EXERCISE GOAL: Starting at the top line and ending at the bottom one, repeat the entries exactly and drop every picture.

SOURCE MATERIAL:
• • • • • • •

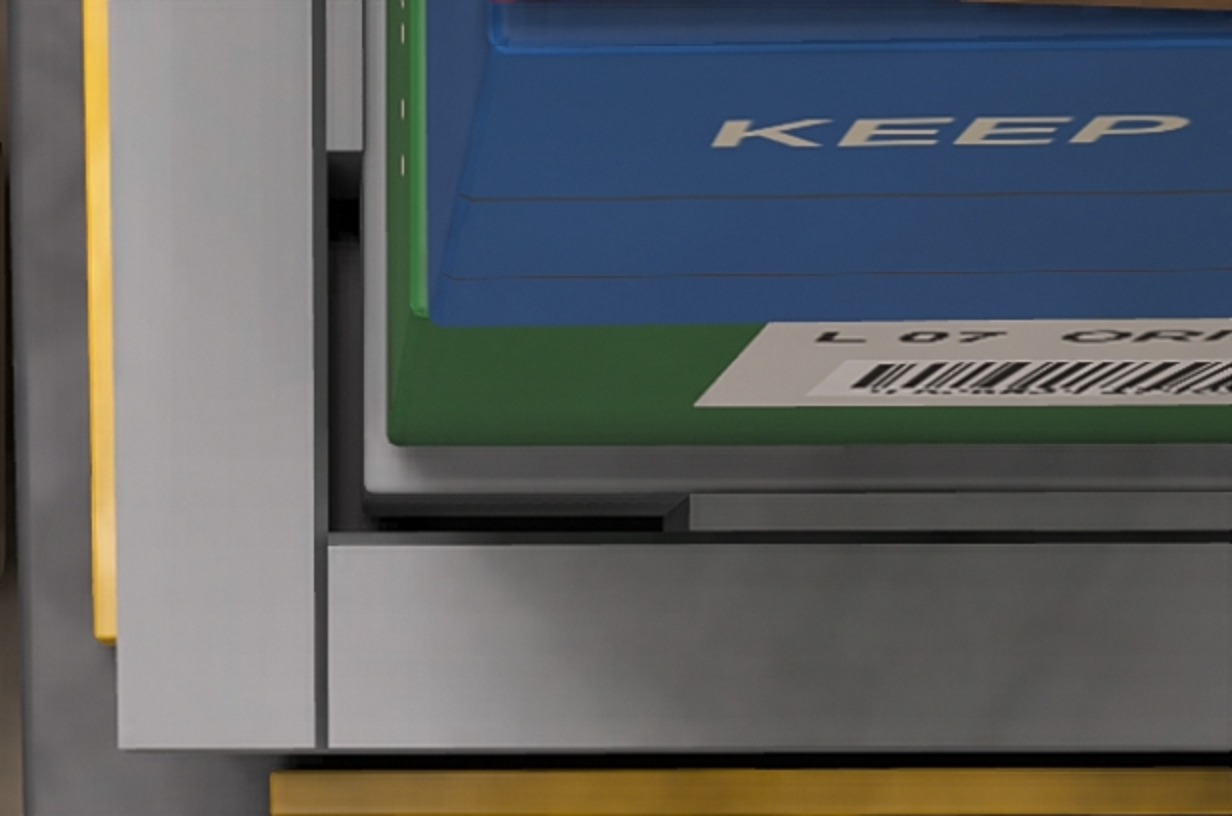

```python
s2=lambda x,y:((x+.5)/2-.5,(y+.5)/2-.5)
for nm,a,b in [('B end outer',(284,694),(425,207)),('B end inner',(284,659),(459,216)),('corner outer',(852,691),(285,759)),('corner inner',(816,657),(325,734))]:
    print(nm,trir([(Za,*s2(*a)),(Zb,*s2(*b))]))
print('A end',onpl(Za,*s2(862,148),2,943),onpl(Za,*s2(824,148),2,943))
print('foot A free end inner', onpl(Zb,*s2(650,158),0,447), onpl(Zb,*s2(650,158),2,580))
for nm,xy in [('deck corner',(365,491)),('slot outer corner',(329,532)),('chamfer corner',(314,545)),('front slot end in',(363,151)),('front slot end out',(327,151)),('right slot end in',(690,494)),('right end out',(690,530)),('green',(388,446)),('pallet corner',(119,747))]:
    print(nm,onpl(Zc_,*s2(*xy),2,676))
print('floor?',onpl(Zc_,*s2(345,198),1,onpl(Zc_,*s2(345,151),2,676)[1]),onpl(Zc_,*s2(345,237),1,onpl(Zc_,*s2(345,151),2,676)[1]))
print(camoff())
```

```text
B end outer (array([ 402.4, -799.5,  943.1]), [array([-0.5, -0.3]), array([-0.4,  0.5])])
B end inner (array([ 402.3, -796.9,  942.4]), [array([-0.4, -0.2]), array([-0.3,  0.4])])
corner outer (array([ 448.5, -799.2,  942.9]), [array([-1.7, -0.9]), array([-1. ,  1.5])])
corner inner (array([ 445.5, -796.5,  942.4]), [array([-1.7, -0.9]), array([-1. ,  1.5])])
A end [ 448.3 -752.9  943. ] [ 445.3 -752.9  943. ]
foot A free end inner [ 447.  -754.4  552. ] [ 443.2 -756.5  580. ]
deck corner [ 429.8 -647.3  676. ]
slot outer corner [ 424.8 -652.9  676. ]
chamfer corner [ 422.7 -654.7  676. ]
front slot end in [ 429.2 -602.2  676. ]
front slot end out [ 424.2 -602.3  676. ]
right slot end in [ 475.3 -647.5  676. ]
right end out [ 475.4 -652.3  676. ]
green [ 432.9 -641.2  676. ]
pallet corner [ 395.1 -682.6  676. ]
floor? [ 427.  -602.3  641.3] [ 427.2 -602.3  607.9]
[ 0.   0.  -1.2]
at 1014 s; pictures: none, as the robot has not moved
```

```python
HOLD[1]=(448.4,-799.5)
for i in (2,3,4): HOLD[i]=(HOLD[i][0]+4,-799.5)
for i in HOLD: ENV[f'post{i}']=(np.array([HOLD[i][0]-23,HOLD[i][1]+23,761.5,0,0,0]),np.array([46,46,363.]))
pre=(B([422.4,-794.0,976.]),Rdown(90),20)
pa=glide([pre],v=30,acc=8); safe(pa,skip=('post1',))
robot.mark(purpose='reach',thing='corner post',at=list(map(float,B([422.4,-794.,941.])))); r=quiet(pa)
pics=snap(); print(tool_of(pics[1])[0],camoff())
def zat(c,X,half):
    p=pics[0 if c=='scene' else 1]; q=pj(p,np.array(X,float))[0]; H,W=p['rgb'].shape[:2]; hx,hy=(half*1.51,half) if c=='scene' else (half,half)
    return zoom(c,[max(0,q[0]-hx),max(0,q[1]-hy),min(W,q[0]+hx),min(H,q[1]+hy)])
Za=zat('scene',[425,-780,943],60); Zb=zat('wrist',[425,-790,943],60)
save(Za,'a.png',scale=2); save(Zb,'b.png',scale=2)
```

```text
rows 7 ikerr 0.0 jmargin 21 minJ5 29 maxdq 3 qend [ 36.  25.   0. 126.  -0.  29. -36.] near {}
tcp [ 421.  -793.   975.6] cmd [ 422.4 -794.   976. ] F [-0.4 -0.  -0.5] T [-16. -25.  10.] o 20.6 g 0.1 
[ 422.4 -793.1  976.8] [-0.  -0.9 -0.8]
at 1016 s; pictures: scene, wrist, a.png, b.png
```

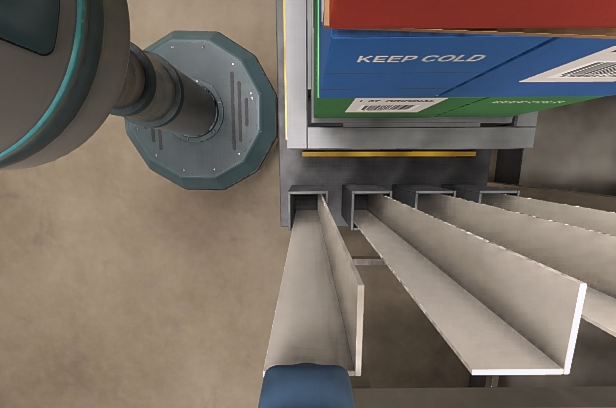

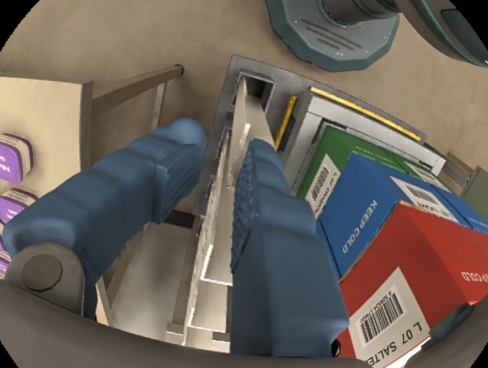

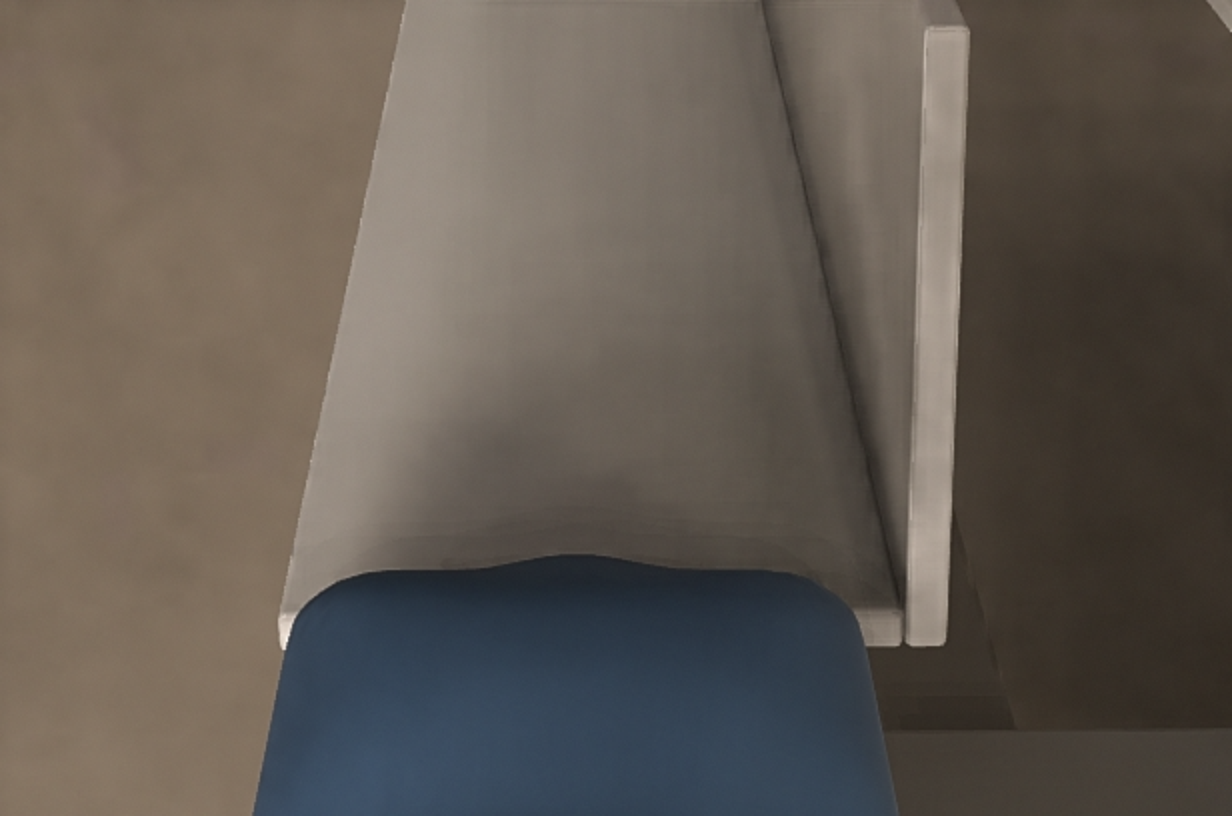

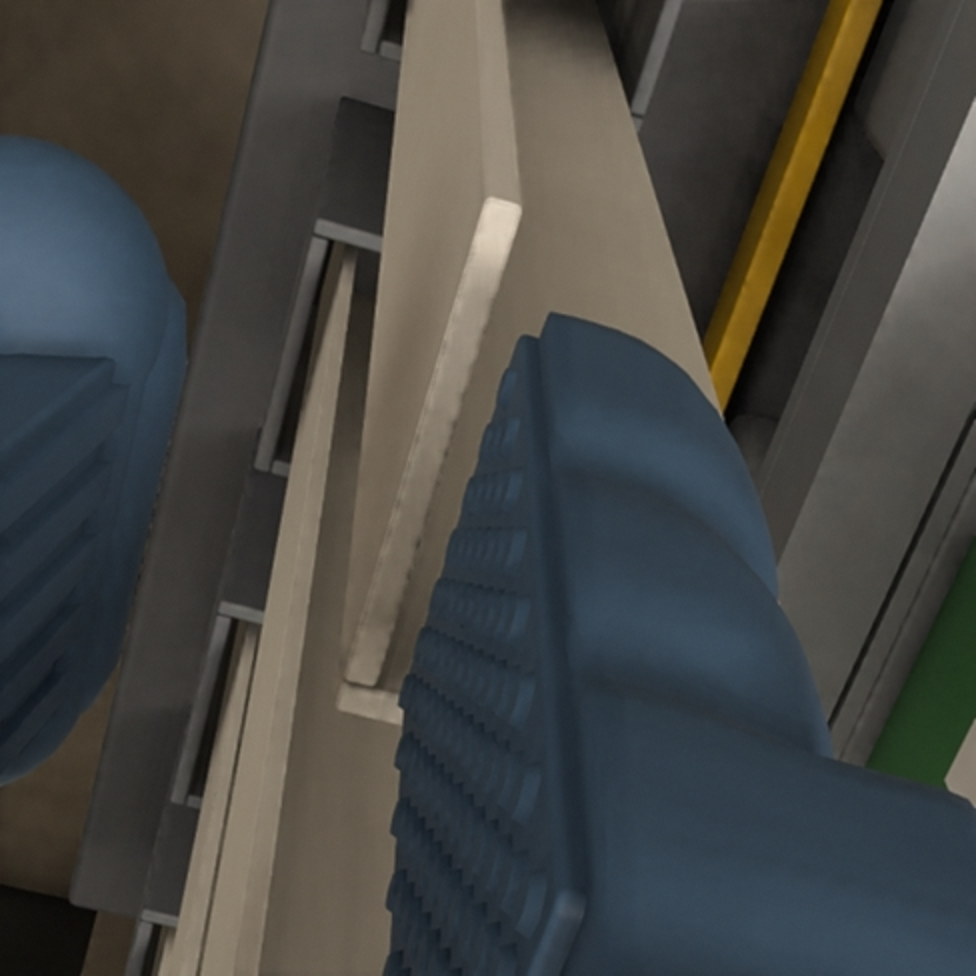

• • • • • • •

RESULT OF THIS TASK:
```python
s2=lambda x,y:((x+.5)/2-.5,(y+.5)/2-.5)
for nm,a,b in [('B end outer',(284,694),(425,207)),('B end inner',(284,659),(459,216)),('corner outer',(852,691),(285,759)),('corner inner',(816,657),(325,734))]:
    print(nm,trir([(Za,*s2(*a)),(Zb,*s2(*b))]))
print('A end',onpl(Za,*s2(862,148),2,943),onpl(Za,*s2(824,148),2,943))
print('foot A free end inner', onpl(Zb,*s2(650,158),0,447), onpl(Zb,*s2(650,158),2,580))
for nm,xy in [('deck corner',(365,491)),('slot outer corner',(329,532)),('chamfer corner',(314,545)),('front slot end in',(363,151)),('front slot end out',(327,151)),('right slot end in',(690,494)),('right end out',(690,530)),('green',(388,446)),('pallet corner',(119,747))]:
    print(nm,onpl(Zc_,*s2(*xy),2,676))
print('floor?',onpl(Zc_,*s2(345,198),1,onpl(Zc_,*s2(345,151),2,676)[1]),onpl(Zc_,*s2(345,237),1,onpl(Zc_,*s2(345,151),2,676)[1]))
print(camoff())
```

```text
B end outer (array([ 402.4, -799.5,  943.1]), [array([-0.5, -0.3]), array([-0.4,  0.5])])
B end inner (array([ 402.3, -796.9,  942.4]), [array([-0.4, -0.2]), array([-0.3,  0.4])])
corner outer (array([ 448.5, -799.2,  942.9]), [array([-1.7, -0.9]), array([-1. ,  1.5])])
corner inner (array([ 445.5, -796.5,  942.4]), [array([-1.7, -0.9]), array([-1. ,  1.5])])
A end [ 448.3 -752.9  943. ] [ 445.3 -752.9  943. ]
foot A free end inner [ 447.  -754.4  552. ] [ 443.2 -756.5  580. ]
deck corner [ 429.8 -647.3  676. ]
slot outer corner [ 424.8 -652.9  676. ]
chamfer corner [ 422.7 -654.7  676. ]
front slot end in [ 429.2 -602.2  676. ]
front slot end out [ 424.2 -602.3  676. ]
right slot end in [ 475.3 -647.5  676. ]
right end out [ 475.4 -652.3  676. ]
green [ 432.9 -641.2  676. ]
pallet corner [ 395.1 -682.6  676. ]
floor? [ 427.  -602.3  641.3] [ 427.2 -602.3  607.9]
[ 0.   0.  -1.2]
at 1014 s; pictures: none, as the robot has not moved
```

```python
HOLD[1]=(448.4,-799.5)
for i in (2,3,4): HOLD[i]=(HOLD[i][0]+4,-799.5)
for i in HOLD: ENV[f'post{i}']=(np.array([HOLD[i][0]-23,HOLD[i][1]+23,761.5,0,0,0]),np.array([46,46,363.]))
pre=(B([422.4,-794.0,976.]),Rdown(90),20)
pa=glide([pre],v=30,acc=8); safe(pa,skip=('post1',))
robot.mark(purpose='reach',thing='corner post',at=list(map(float,B([422.4,-794.,941.])))); r=quiet(pa)
pics=snap(); print(tool_of(pics[1])[0],camoff())
def zat(c,X,half):
    p=pics[0 if c=='scene' else 1]; q=pj(p,np.array(X,float))[0]; H,W=p['rgb'].shape[:2]; hx,hy=(half*1.51,half) if c=='scene' else (half,half)
    return zoom(c,[max(0,q[0]-hx),max(0,q[1]-hy),min(W,q[0]+hx),min(H,q[1]+hy)])
Za=zat('scene',[425,-780,943],60); Zb=zat('wrist',[425,-790,943],60)
save(Za,'a.png',scale=2); save(Zb,'b.png',scale=2)
```

```text
rows 7 ikerr 0.0 jmargin 21 minJ5 29 maxdq 3 qend [ 36.  25.   0. 126.  -0.  29. -36.] near {}
tcp [ 421.  -793.   975.6] cmd [ 422.4 -794.   976. ] F [-0.4 -0.  -0.5] T [-16. -25.  10.] o 20.6 g 0.1 
[ 422.4 -793.1  976.8] [-0.  -0.9 -0.8]
at 1016 s; pictures: scene, wrist, a.png, b.png
```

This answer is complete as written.